Appeal from the United States District Court
for the Southern District of Texas
Criminal No. 4:02-CR-288-ALL
Before KING, BARKSDALE, and PRADO, Circuit Judges.
Edward C. Prado, Circuit Judge:*
A jury convicted David Gonzalez of drug offenses. Gonzalez
claims that the trial judge abused his discretion in denying his
request for a jury instruction that a Government agent cannot be
a co-conspirator. Gonzalez also contends he was entitled to an
entrapment instruction, raises a sufficiency of the evidence
claim, and argues his sentence is in violation of the Sixth
Amendment. For the reasons that follow, we AFFIRM Gonzalez’s
*
Pursuant to 5TH CIRCUIT RULE 47.5, the court has determined
that this opinion should not be published and is not precedent
except under the limited circumstances set forth in 5TH CIRCUIT
RULE 47.5.4.
jury conviction and sentence.
I. Background
This case involves a Bureau of Immigration Customs
Enforcement (“BICE”) operation to apprehend persons trafficking
in narcotics. BICE Special Agent James Hearne approached Bruce
Hawley Jager and asked him to cooperate in the operation. Jager
had previously pled to drug charges, including possession with
intent to distribute 600 kilos of cocaine, and was allowed to
remain on bond to work for the Government in order to facilitate
other arrests.
The facts of this case are disputed. The parties agree that
in late 2001 or early 2002 Jager befriended David Gonzalez.

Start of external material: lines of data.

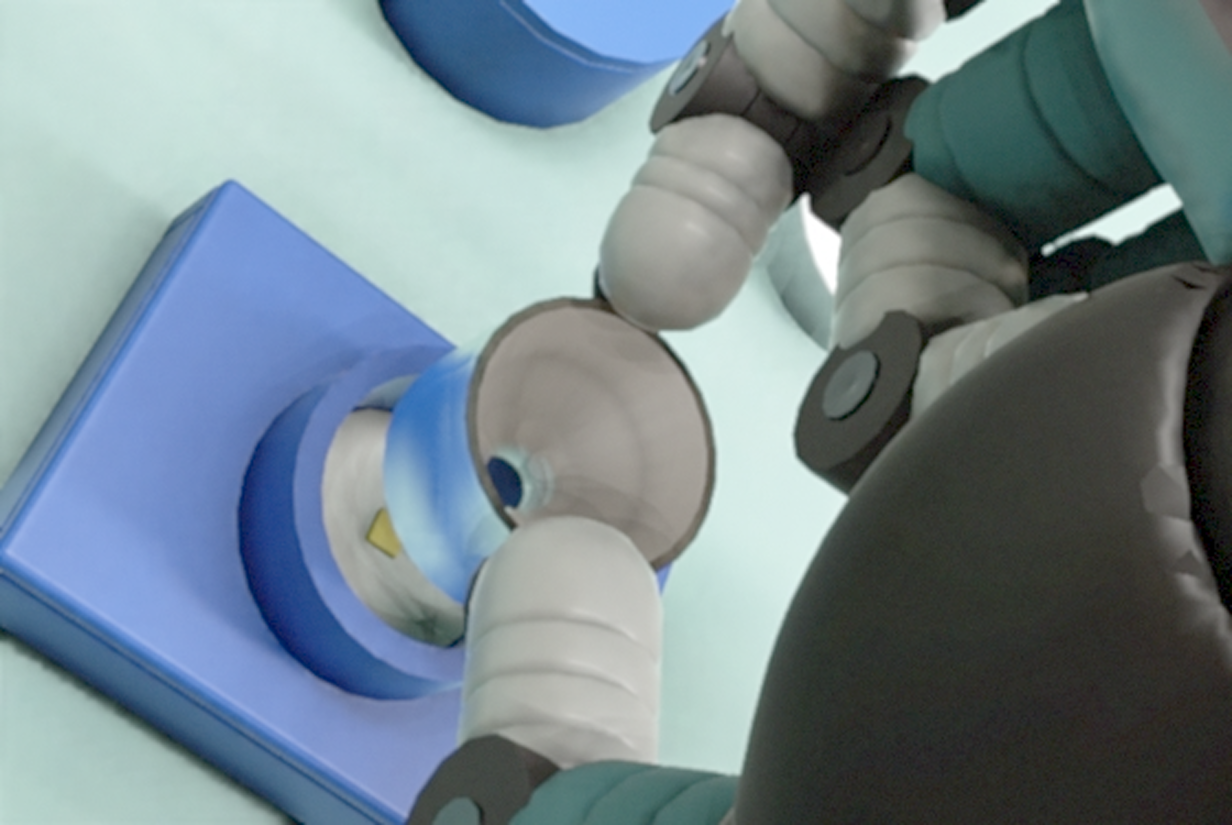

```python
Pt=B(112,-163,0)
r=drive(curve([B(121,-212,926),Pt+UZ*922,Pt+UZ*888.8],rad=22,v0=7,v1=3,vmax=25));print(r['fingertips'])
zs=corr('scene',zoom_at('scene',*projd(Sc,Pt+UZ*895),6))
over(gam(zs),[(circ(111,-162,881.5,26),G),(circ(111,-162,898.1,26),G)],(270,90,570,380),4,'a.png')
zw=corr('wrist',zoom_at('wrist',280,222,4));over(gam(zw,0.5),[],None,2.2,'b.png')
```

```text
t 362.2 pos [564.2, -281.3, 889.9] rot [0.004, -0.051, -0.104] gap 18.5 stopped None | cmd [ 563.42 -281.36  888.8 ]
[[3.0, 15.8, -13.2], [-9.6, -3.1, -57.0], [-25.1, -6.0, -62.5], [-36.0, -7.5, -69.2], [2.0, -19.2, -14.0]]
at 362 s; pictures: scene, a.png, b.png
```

According to the Government, Jager reported to Hearne that he had
heard Gonzalez was involved in narcotics. Hearne asked Jager to
talk to Gonzalez and see if Gonzalez would sell Jager drugs.
Gonzalez denies that he was involved in narcotics. According to
Gonzalez, from January 2002 to March 2002, Jager repeatedly asked
Gonzalez to sell him drugs, and Gonzalez continuously rejected
these offers, insisting that he had no knowledge of the drug
business. However, the Government claims that when Jager
approached Gonzalez in January or February 2002, Gonzalez said he
needed to make a telephone call and agreed to meet Jager later
that day. The Government contends that Gonzalez needed to call a
man named “Lionel.” Jager and Gonzalez did not make a deal that
day.
2
In March 2002, Jager again began talking with Gonzalez about
buying drugs. According to Gonzalez, on March 2, Jager tricked
Gonzalez into loaning him money to bet on a game of pool. Jager
lost that game of pool and Gonzalez lost $900. Gonzalez contends
that Jager approached him and told him he was sorry about losing
his money. Gonzalez asserts that Jager told him he need not
worry, as long as Gonzalez was able to find some crack cocaine.

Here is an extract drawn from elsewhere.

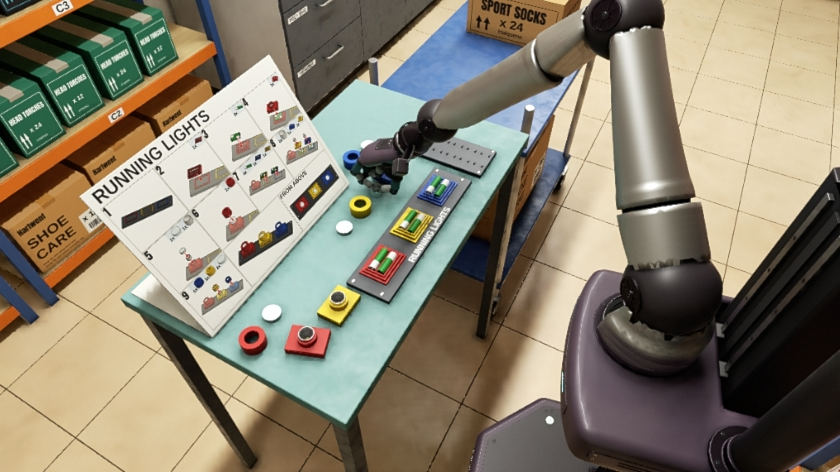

The Government’s account is that Jager and Gonzalez met at a
billiards hall on March 12 and were monitored by Billy Jones, a
Harris County Sheriff’s Officer. Jager did not wear a microphone
during the meeting. The Government asserts that because Jager
sensed that Gonzalez was uncomfortable during the meeting, he
suggested that they strip in the bathroom so that Gonzalez could
see there was no microphone. At this meeting Gonzalez gave Jager
a price for four ounces of crack cocaine. Jager could not commit
to the price at that time. After this meeting with Jager,
Gonzalez went home where Officer Jones observed Lionel Fitzgerald
visit Gonzalez.
On March 25, Jager called Gonzalez and asked him if he was
ready to make the exchange. They set up a meeting the following
day. Although the timing is unclear, according to Jager, at one
point during the operation Gonzalez returned from a conversation
with Fitzgerald with a price for drugs written on a napkin.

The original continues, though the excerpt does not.